- Belgian poster
- Directed by: Luigi Comencini
- Written by: Luigi Comencini Ettore Margadonna
- Produced by: Marcello Girosi
- Starring: Vittorio De Sica Gina Lollobrigida
- Cinematography: Arturo Gallea
- Edited by: Mario Serandrei
- Music by: Alessandro Cicognini
- Distributed by: Titanus
- Release date: 6 December 1954;
- Running time: 97 minutes
- Country: Italy
- Language: Italian

= Bread, Love and Jealousy =

Bread, Love and Jealousy (Pane, amore e gelosia), known as Frisky in the US, is a 1954 Italian romantic comedy film directed by Luigi Comencini. It is the second part of the Italian trilogy, preceded by Bread, Love and Dreams and followed by Scandal in Sorrento.

==Plot==
Antonio (Vittorio De Sica) is in love with the midwife Annarella (Marisa Merlini), knowing that she has a son. Both of them are in love with each other, until the father of the kid, who also serves in the military, appears and, with the help of the priest Don Emidio (Virgilio Riento), is reunited with his son.
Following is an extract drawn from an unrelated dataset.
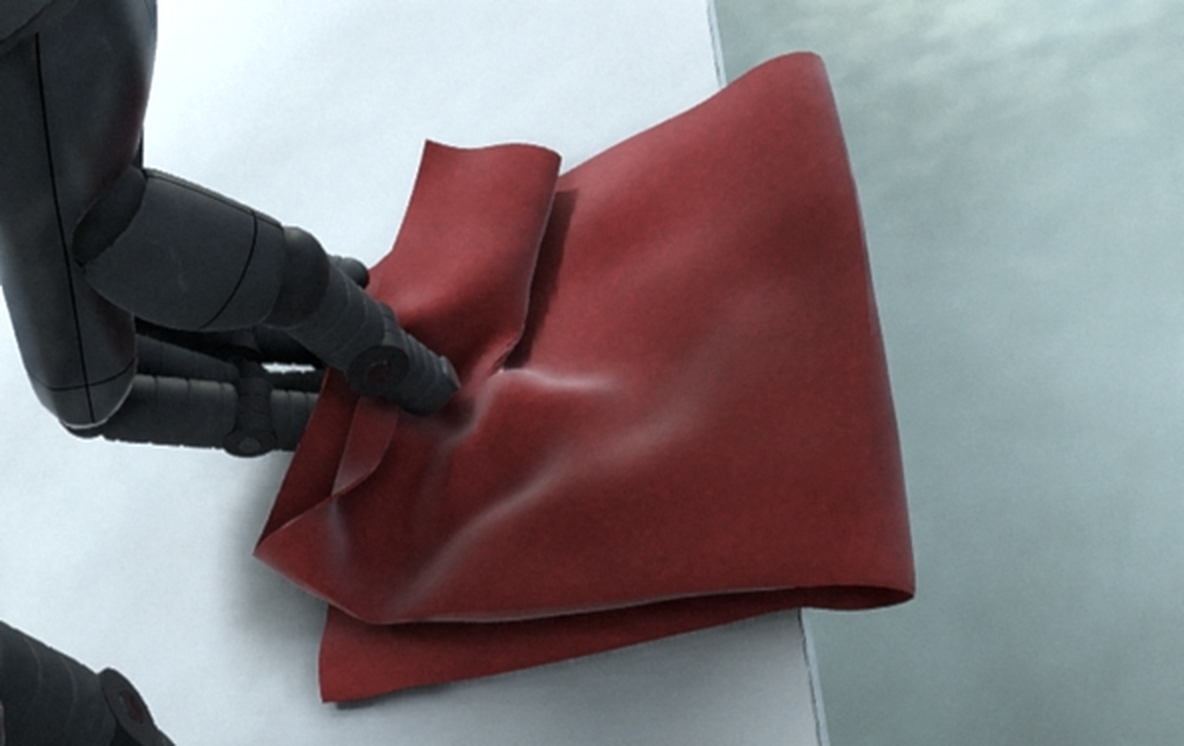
Having to spend the next twenty months far from the village, Pietro (Roberto Risso) asks the marshal to take care of Maria (Gina Lollobrigida). Despite not being happy to spend time with the captain, because of her poverty and her need to collect the dowry, she goes to serve at the marshal’s house, since his maid, Caramella (Tina Pica), is ill.

The villagers start spreading gossips about the marshal and Maria, which will reach to Pietro too. One day, during a lunch at the house of Maria's cousin, the marshal dances with her and is seen by both Pietro and Annarella. Seeing them dancing intimately, Maria and Pietro break up. As the relationship is over, Maria leaves the house and joins a dancing group. Her mother asks the marshal to help her, saying that she is under-aged. When the marshal goes for an enquiry, the owner of the dance company convinces the mother of Maria with money, while the marshal discovers that she is not actually under age. Maria tries to seduce the marshal but without success.
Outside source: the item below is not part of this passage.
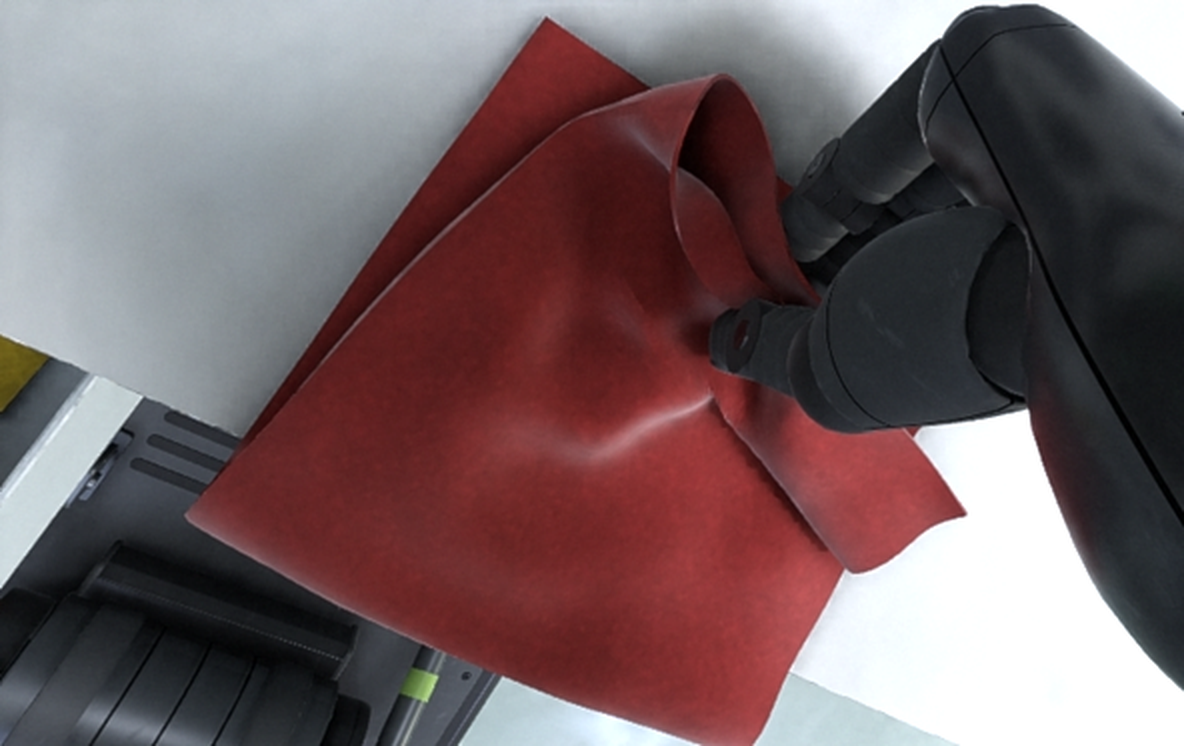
Finally Pietro and Maria will be reunited and will leave the village. The marshal comes wave them goodbye at the station. While going back, he meets a middle aged spinster who's going to the village as the new midwife.

== Cast ==
- Vittorio De Sica as Antonio Carotenuto
- Gina Lollobrigida as Maria De Ritis
- Marisa Merlini as Annarella Mirziano
- Maria-Pia Casilio as Paoletta
- Virgilio Riento as Don Emidio
- Tina Pica as Caramella
- Tecla Scarano as Teresinella
- Saro Urzì as Don Nicola, il capocomico
- Roberto Risso as Pietro Stelluti
- Memmo Carotenuto as Sirio Baiocchi
- Vittoria Crispo as Maria Antonia De Ritis

==Overview and response==
Pane, amore e gelosia is usually considered one of the most famous examples of Pink neorealism. Tina Pica won the Nastro d'Argento as Best Supporting Actress for this film.